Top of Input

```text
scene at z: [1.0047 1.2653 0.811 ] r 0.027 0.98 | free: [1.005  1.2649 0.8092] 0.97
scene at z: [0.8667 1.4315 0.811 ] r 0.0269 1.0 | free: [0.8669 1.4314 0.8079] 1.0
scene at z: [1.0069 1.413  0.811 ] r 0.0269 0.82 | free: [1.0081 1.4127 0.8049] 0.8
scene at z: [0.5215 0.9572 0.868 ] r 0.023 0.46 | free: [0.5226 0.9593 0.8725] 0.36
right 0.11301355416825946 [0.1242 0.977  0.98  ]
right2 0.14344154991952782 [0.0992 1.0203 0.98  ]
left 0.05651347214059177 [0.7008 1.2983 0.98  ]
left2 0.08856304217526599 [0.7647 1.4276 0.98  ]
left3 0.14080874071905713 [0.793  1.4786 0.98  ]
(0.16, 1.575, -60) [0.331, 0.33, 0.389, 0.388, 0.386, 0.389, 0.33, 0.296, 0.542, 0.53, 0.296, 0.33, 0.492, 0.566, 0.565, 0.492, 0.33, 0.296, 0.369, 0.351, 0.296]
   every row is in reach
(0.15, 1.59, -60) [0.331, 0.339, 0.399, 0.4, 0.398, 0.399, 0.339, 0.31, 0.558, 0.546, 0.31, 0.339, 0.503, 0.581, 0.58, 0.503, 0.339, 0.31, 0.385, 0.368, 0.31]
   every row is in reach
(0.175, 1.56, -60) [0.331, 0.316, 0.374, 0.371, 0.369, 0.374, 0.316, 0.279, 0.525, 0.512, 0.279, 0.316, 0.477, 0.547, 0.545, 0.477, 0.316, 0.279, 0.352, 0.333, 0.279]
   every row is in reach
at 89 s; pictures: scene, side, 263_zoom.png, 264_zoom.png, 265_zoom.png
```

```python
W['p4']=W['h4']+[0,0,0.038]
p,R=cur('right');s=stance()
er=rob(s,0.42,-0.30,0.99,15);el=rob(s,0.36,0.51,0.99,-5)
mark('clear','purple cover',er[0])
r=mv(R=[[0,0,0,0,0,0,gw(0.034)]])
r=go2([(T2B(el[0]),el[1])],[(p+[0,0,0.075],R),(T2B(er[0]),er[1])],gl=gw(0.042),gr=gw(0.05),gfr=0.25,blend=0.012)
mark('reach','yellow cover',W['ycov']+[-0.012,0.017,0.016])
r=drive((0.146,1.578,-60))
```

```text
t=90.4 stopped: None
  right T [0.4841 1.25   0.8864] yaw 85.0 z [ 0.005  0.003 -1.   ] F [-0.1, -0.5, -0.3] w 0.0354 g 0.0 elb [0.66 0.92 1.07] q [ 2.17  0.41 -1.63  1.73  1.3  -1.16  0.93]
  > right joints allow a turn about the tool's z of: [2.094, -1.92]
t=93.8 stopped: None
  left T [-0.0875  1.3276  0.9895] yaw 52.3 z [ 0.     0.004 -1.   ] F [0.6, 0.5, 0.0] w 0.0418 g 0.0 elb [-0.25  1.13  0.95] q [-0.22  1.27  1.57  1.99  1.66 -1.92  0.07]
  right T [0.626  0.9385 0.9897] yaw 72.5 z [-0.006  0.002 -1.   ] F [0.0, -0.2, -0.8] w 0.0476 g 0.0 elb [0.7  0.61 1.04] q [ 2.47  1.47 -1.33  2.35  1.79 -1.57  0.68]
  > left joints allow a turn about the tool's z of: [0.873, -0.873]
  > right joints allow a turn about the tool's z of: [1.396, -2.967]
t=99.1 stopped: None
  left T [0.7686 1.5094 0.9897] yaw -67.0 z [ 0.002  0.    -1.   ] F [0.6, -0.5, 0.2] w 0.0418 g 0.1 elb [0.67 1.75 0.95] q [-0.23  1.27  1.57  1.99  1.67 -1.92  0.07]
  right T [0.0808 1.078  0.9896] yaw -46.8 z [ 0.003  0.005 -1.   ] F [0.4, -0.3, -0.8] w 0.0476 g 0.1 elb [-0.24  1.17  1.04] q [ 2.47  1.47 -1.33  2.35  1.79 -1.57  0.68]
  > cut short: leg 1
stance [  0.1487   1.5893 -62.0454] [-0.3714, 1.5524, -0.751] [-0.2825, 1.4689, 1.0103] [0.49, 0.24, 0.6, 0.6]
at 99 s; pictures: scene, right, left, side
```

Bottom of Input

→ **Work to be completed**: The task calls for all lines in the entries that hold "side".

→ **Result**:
at 89 s; pictures: scene, side, 263_zoom.png, 264_zoom.png, 265_zoom.png
at 99 s; pictures: scene, right, left, side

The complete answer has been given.